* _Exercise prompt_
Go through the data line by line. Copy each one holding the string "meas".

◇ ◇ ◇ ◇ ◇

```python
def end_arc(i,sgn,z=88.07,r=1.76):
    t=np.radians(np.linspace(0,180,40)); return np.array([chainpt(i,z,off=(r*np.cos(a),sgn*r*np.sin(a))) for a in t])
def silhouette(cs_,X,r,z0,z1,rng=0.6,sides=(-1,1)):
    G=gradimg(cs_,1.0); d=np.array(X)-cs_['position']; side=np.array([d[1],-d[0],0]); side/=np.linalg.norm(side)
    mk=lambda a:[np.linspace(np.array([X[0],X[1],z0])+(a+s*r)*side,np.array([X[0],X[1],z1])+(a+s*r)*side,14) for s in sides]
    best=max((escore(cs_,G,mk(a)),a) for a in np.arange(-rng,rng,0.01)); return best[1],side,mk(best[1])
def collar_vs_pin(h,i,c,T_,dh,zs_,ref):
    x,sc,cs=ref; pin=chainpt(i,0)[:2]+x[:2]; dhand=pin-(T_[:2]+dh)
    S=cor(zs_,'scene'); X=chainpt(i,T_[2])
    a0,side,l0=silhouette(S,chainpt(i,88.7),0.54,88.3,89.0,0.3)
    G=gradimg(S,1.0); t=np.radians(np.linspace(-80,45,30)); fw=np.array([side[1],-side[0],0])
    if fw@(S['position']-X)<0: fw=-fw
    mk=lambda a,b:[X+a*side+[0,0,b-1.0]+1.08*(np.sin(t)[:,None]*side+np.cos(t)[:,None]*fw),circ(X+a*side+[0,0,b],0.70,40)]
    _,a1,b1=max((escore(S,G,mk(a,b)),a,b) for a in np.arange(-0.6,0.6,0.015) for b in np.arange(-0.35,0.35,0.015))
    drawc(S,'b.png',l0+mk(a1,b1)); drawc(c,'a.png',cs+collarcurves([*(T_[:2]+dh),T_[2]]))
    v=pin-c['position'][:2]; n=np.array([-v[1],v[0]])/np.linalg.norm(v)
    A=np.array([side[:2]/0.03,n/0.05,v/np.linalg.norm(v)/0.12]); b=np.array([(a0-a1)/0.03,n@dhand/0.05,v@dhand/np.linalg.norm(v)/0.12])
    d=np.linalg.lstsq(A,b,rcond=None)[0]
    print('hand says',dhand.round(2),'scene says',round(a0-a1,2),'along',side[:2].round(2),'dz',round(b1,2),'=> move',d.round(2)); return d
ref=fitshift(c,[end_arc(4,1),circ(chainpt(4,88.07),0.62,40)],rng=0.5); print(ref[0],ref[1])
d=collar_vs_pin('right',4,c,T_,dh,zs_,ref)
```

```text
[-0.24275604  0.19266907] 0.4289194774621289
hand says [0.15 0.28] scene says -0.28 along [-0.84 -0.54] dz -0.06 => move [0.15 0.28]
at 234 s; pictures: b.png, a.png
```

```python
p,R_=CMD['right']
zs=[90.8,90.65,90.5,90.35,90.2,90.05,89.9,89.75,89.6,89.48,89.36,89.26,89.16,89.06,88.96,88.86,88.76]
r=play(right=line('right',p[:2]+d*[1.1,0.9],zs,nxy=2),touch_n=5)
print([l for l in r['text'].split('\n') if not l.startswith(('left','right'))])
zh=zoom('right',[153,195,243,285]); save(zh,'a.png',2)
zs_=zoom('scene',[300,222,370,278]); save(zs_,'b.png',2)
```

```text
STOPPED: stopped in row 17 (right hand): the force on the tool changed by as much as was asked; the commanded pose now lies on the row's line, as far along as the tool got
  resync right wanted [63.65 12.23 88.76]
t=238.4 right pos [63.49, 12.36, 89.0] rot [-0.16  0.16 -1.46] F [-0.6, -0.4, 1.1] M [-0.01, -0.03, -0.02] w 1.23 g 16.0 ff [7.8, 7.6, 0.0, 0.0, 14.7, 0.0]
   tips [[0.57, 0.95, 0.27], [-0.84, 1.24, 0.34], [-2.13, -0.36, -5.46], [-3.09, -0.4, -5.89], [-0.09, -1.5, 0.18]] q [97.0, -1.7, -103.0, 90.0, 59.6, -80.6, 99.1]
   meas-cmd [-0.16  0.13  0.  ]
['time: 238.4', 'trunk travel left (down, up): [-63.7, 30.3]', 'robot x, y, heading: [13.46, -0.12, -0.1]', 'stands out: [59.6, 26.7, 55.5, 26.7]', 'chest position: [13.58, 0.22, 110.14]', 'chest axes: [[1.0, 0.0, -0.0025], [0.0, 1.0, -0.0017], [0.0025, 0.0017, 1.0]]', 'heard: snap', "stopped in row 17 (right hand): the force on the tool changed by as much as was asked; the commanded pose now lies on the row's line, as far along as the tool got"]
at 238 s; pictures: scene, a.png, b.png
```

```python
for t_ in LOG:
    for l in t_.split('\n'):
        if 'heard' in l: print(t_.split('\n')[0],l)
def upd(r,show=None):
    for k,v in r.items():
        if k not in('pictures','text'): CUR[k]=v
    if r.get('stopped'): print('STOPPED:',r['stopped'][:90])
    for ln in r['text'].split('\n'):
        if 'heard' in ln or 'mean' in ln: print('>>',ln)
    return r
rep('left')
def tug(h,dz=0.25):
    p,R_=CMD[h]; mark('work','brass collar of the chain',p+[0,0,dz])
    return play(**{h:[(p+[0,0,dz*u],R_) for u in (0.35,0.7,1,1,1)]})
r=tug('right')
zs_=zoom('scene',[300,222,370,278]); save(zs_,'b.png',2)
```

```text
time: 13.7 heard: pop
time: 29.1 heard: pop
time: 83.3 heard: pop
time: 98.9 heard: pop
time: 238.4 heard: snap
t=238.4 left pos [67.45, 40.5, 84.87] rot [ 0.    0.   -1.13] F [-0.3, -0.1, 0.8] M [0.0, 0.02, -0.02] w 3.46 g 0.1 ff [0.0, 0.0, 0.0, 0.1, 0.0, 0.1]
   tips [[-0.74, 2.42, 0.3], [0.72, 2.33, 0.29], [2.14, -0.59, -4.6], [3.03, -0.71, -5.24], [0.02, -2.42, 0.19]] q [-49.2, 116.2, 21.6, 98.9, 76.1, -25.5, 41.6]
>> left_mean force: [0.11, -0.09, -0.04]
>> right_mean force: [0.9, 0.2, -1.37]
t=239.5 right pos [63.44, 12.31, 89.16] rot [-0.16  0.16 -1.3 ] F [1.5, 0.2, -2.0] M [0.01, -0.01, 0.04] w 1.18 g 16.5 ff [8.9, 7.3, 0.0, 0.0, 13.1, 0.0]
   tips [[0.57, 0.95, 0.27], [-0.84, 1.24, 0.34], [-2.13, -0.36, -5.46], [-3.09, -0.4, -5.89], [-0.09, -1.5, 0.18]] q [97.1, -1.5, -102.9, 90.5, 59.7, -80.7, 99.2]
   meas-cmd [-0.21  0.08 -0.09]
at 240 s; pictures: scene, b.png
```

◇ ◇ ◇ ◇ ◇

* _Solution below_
   meas-cmd [-0.16  0.13  0.  ]
   meas-cmd [-0.21  0.08 -0.09]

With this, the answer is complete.